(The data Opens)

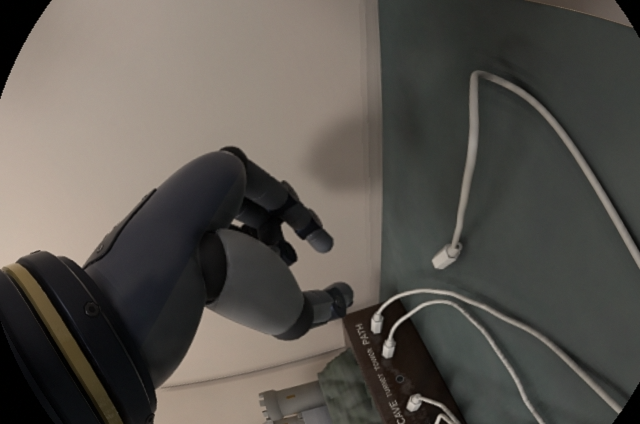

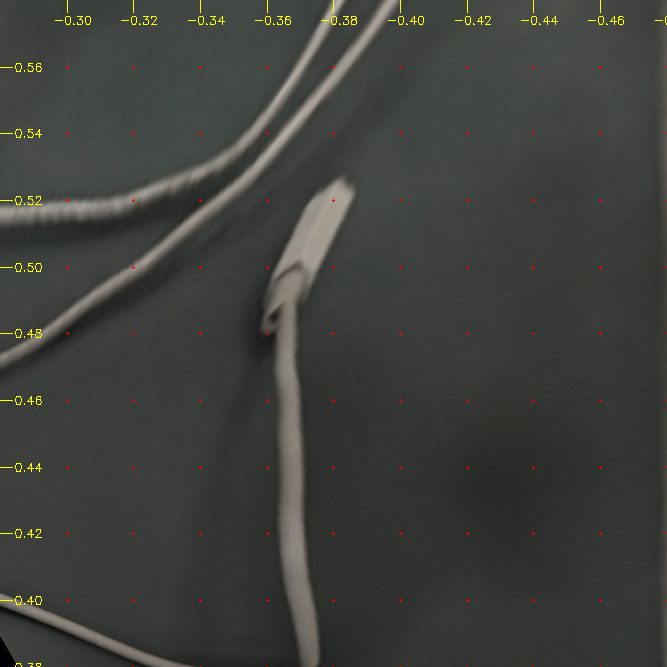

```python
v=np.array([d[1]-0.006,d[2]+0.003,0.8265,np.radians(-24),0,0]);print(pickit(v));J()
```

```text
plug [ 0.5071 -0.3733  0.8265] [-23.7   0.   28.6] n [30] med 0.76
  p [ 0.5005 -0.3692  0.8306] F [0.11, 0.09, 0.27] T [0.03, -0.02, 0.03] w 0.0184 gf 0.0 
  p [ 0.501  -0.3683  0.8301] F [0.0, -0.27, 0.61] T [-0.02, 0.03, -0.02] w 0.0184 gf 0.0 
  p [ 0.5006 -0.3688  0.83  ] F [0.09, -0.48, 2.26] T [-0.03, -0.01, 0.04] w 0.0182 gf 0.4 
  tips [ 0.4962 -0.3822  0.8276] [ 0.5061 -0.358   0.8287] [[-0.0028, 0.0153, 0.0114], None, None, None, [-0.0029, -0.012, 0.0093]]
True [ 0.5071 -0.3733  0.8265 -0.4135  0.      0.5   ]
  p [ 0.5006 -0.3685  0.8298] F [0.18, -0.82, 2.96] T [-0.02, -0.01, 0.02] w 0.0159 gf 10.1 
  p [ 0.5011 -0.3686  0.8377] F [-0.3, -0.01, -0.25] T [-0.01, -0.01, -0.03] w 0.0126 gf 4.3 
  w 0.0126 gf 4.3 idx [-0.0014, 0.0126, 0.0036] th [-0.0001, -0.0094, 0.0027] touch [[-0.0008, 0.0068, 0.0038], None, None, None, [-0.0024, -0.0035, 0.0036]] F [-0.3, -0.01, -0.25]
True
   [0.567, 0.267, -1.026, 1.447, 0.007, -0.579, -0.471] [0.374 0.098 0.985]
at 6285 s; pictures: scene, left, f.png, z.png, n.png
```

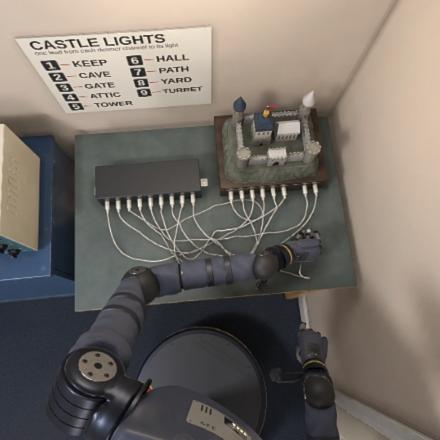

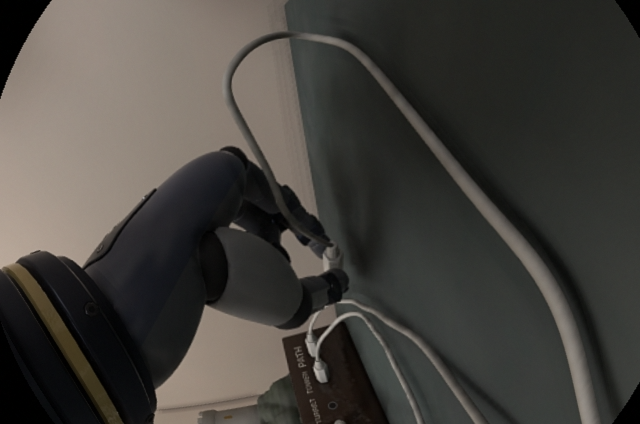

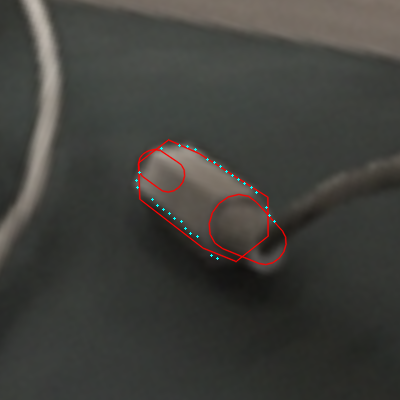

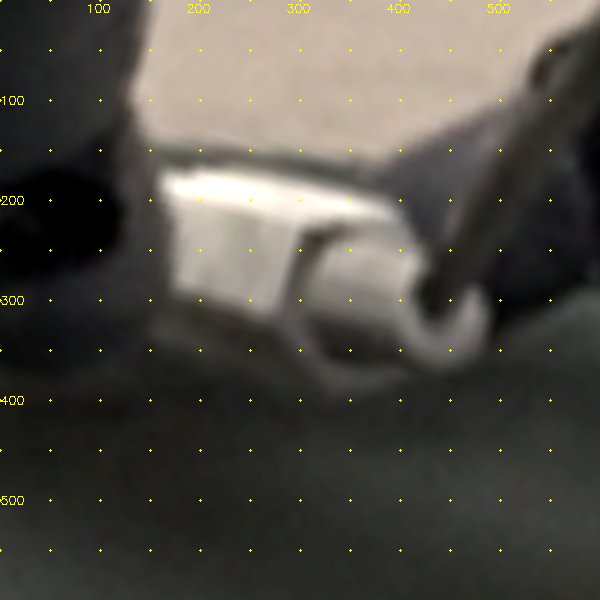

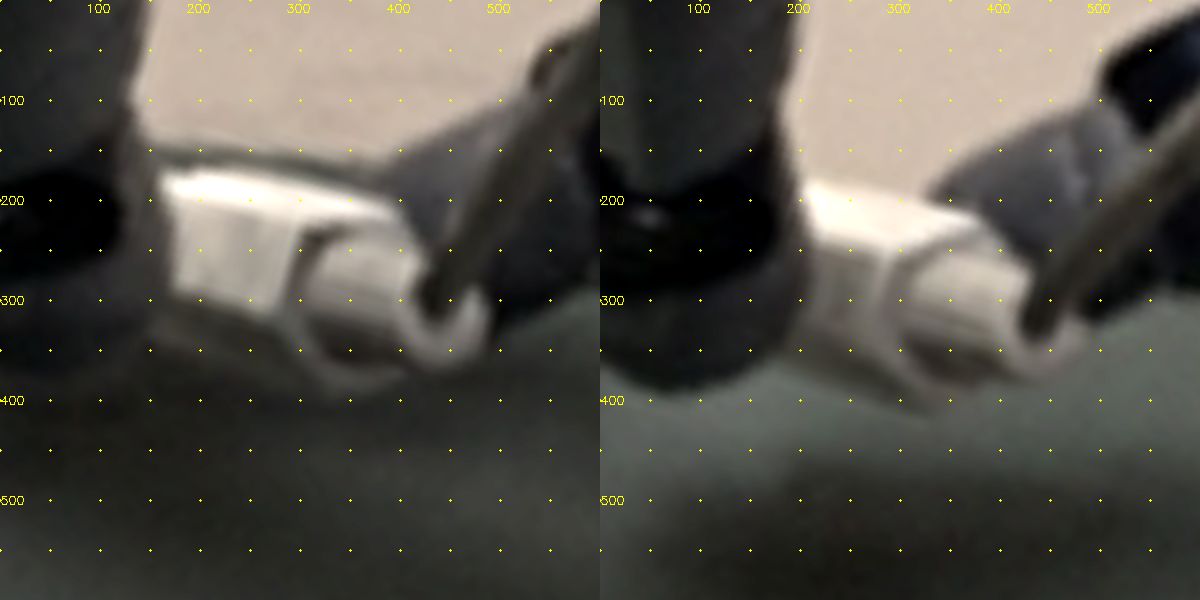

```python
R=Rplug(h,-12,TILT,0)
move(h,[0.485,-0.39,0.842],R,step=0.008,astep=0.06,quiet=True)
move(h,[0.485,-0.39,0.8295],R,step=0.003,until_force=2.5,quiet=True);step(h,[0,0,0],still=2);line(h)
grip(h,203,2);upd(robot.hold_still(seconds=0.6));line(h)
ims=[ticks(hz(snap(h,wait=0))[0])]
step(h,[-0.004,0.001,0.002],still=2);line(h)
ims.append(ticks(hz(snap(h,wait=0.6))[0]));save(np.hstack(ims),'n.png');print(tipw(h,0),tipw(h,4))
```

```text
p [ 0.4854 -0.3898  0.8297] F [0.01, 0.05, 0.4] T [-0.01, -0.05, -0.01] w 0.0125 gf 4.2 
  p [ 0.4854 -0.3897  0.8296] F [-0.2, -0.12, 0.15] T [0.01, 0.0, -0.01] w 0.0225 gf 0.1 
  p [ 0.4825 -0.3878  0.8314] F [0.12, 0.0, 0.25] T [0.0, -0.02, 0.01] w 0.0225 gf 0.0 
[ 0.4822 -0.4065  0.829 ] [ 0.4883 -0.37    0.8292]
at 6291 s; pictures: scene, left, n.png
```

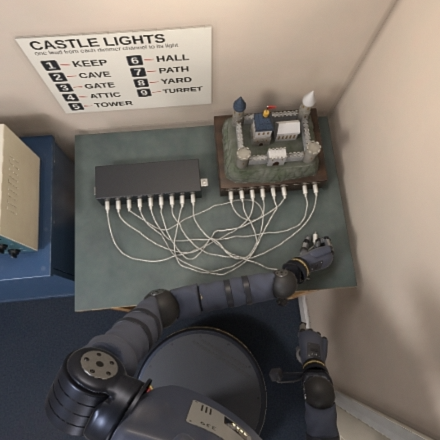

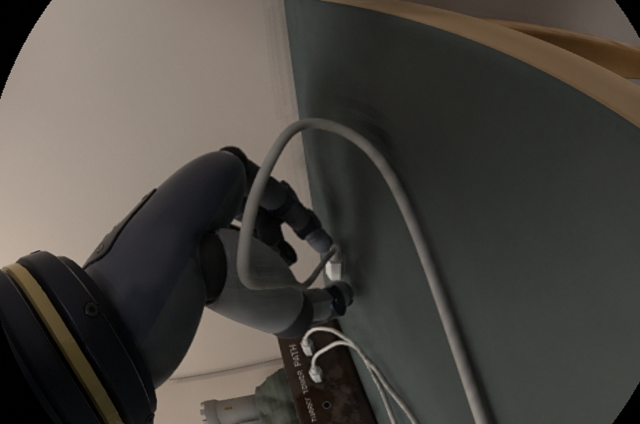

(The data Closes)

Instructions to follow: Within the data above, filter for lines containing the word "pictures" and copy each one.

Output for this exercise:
at 6285 s; pictures: scene, left, f.png, z.png, n.png
at 6291 s; pictures: scene, left, n.png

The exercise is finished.